Before the session: verify both files open correctly, confirm Copilot is available in the Excel ribbon, and pre-load the first workbook to minimize setup time. Walk through the Copilot pane orientation (prompt box, suggestions, Apply/Insert Column buttons) before Lab 1.

Lab 1 — Clean & Structure Raw Financial Data

Clean & Structure a Raw GL Export

⏱️ 15 minutes 🎯 Data transformation & enrichment 📄 Sheet: GLExport

Why This Matters

Every finance team's month starts the same way: a raw data pull from the ERP that needs cleanup before anyone can analyze it. Dates are inconsistent, account codes need mapping to reporting categories, and descriptions are cluttered.
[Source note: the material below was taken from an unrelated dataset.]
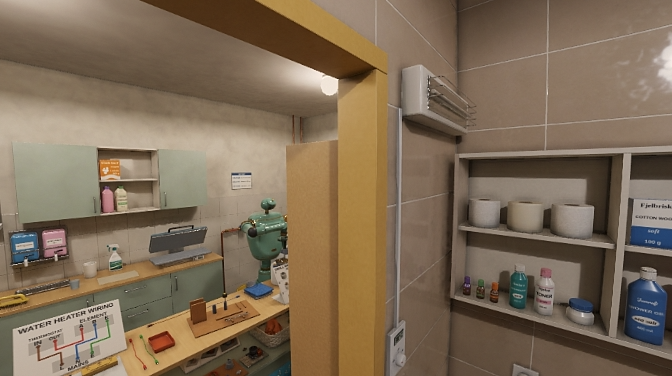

This is the kind of repetitive prep work where Copilot saves hours — and where most people don't realize AI can help.

Time comparison

⏳ Manual: 30–45 minutes of formula writing and data manipulation ⚡ With Copilot: 5–8 minutes of prompting and reviewing

Instructor Talking Point

Emphasize that Copilot writes real Excel formulas. After each exercise, have participants click into the new column and check the formula bar. They'll see functions like YEAR(), IF(), and TEXTAFTER() — formulas they can inspect, edit, and learn from.

Open the File

  1. Open Finance-Copilot-Labs-1-3.xlsx from your OneDrive.
  2. Navigate to the "GLExport" sheet tab.
  3. Click the Copilot button in the ribbon to open the Copilot pane.
  4. Take a moment to scan the data — notice the inconsistent date formats, raw account codes, and verbose descriptions. This is typical of what comes out of an ERP.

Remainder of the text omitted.